Don't worry, there is one last move - the national team enters the market to store houses.

Since the biggest problem now is that there are too many houses and too few buyers, why not introduce a new catfish to help digest demand and reshape the supply and demand relationship? After all, they also control the land supply, and they can collect taxes by selling land while also renting out the houses to collect rent, which is a win-win strategy.

The national team's purchase of new houses can, on the one hand, immediately reduce inventory and revitalize the cash flow of real estate companies. On the other hand, it can also be transformed into affordable housing, reducing the pressure of affordable housing construction, killing two birds with one stone.

So, since the effect is so good, why not implement it earlier? The problem arises, where does the money come from? According to calculations by Tianfeng Securities, it is estimated that about 7 trillion yuan is needed to bring the real estate inventory back to a reasonable level, which is not a small amount. You should know that last year's national fiscal revenue was only 21.6 trillion yuan.

The issue of funding is just one aspect, and the issue of returns is another. China's rental yield is far lower than the international average, and the rental return rate in big cities is only 1-2%. Therefore, the national team's storage will not cover all cities, nor will it rush in all at once.

Even with a new weapon, the initial dosage still needs to be restrained. After all, any market rescue cannot be cost-free, otherwise, the finance will become a bottomless pit.So, those who were overly pessimistic before can ease some of their expectations. But those who are overly optimistic at the moment, there is no need for that either.

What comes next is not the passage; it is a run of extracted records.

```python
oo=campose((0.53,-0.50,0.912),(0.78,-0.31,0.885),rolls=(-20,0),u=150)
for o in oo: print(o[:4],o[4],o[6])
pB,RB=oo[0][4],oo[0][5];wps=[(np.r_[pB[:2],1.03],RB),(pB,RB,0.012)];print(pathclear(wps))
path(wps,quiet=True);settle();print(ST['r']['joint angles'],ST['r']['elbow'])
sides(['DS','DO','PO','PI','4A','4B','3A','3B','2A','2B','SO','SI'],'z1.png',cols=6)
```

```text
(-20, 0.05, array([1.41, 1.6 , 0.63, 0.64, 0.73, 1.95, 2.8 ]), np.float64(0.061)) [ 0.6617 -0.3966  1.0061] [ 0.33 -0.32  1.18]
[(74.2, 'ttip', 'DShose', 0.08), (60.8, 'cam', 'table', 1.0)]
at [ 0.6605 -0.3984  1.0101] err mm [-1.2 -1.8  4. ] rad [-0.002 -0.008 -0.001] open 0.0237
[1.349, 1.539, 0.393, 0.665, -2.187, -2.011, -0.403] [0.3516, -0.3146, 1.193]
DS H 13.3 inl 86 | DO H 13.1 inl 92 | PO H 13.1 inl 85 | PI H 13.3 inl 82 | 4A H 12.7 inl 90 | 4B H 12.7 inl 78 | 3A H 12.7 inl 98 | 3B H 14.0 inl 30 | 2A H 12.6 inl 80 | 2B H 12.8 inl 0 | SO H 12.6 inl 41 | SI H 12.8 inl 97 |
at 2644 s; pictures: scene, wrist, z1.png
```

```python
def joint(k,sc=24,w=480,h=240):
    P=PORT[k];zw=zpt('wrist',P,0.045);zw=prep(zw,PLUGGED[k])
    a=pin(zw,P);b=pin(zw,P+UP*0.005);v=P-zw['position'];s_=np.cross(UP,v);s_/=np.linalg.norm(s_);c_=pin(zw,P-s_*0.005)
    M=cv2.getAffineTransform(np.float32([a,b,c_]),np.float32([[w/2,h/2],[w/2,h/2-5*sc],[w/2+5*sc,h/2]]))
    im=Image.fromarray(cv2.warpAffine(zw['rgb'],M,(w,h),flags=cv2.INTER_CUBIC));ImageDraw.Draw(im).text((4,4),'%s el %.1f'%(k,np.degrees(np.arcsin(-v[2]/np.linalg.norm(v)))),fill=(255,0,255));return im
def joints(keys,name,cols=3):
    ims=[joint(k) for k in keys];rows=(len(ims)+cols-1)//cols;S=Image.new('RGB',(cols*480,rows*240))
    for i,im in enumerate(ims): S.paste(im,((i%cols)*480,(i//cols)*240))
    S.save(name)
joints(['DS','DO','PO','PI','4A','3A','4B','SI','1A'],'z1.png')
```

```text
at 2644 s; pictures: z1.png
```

A era has passed, and another era has come. Throughout history, all reforms and changes have started with bloodshed and ended with bloodshed.

But one thing we need to understand is that this time's magnificent combination of punches is not to break bones, but to stabilize the real estate market, achieve a soft landing, and ultimately stabilize the economic foundation.

What ordinary people can do is to see the trend of the times, act in accordance with the trend, and never think that they can stand aside and watch the excitement. They must know that in the face of the torrent of the times, most of the insignificant are not given the choice to bet, but can only gamble that the big ship we are all riding can sail out of the storm area.

However, the current real estate policies at least reflect two signals: the central government's goal of stabilizing the real estate market is very clear, and the country's determination to promote the recovery of the real estate industry and the economy is very firm.

But as the saying goes, "If you don't eradicate the root, the grass will grow again with the spring breeze." Although the first task this time is to avoid a hard landing, in the long run, it is necessary to promote from the perspectives of reducing housing prices, land prices, real estate financing interest rates, rents, and taxes, while improving people's employment and reducing the operating costs of enterprises, in order to repair the industry and market dynamics, repair the internal demand dynamics, and truly save the industrial economy.

Either don't save, or make a big effort to create a miracle. I hope that while the current policy is raising market confidence, the follow-up policies can also keep up in a timely manner, and be sure to quickly and accurately grasp the best window period, and no longer let confidence be eroded!